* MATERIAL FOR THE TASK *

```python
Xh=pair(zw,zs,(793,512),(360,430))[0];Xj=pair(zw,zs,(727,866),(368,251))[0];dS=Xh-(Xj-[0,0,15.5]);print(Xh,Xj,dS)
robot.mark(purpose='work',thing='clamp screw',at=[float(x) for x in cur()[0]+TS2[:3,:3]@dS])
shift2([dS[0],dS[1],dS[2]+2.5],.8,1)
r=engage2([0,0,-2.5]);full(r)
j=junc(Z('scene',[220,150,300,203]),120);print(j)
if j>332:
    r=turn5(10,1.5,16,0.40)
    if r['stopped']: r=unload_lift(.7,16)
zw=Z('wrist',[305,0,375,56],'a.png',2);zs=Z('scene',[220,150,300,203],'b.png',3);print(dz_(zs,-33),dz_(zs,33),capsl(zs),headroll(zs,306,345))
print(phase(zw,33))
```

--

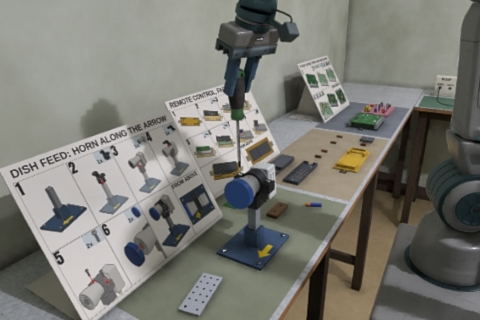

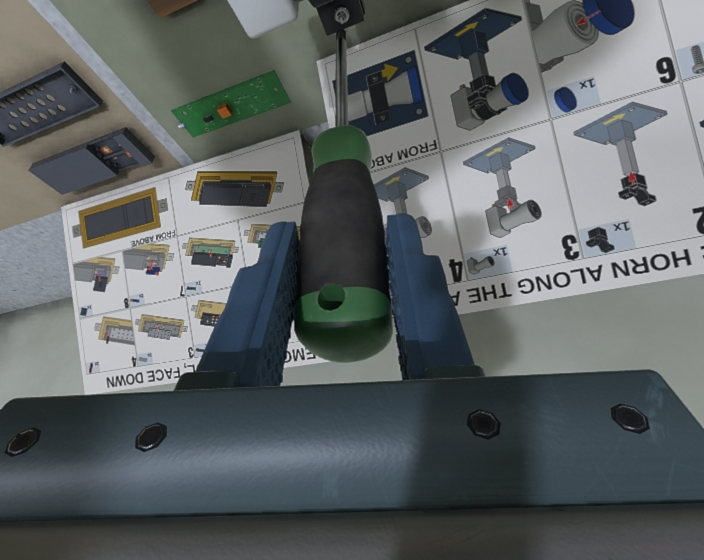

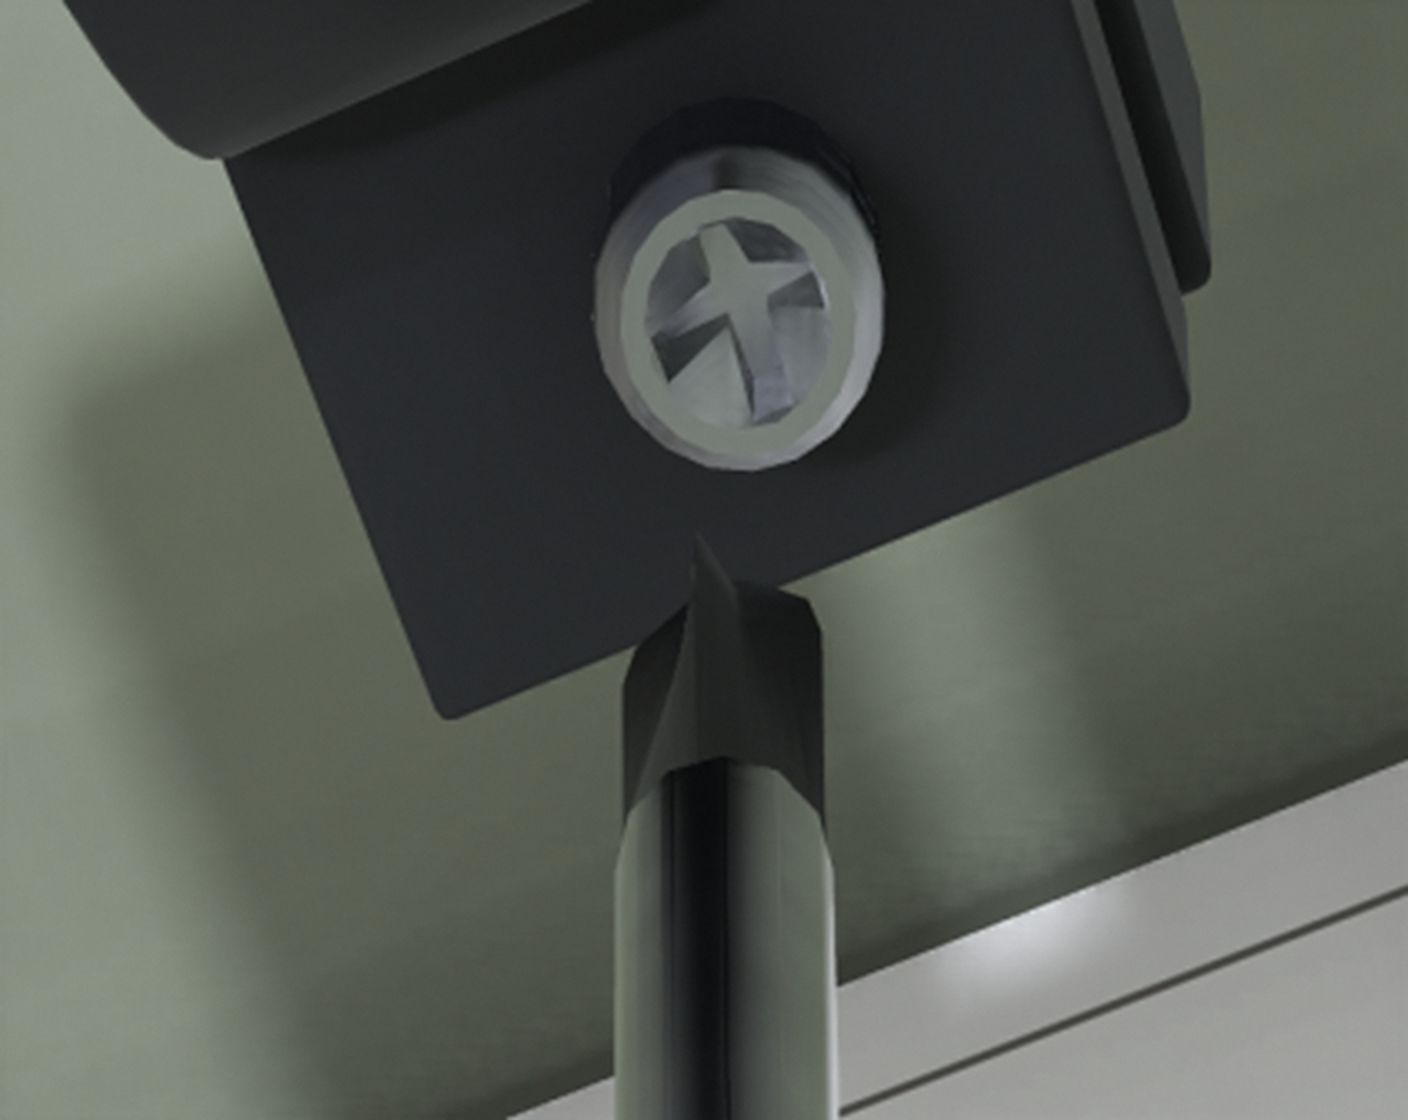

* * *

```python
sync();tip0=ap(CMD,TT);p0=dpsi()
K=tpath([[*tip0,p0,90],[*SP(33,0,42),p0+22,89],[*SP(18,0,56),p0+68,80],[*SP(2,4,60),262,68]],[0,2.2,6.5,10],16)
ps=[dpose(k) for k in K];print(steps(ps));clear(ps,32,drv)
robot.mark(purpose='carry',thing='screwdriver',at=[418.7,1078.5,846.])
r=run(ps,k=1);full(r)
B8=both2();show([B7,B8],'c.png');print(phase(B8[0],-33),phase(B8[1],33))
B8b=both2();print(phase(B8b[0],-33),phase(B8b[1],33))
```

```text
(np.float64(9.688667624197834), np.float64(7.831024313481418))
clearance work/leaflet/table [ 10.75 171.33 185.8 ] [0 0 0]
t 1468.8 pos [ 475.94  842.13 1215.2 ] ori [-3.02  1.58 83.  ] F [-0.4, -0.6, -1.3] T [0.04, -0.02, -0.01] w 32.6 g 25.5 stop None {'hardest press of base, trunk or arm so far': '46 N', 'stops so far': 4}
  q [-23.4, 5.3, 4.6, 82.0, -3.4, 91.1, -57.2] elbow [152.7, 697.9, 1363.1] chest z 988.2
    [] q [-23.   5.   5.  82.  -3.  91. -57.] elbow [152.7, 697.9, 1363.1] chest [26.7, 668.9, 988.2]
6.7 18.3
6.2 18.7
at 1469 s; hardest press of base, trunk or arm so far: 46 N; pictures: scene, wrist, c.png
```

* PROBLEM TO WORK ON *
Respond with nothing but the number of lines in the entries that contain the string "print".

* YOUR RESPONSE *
7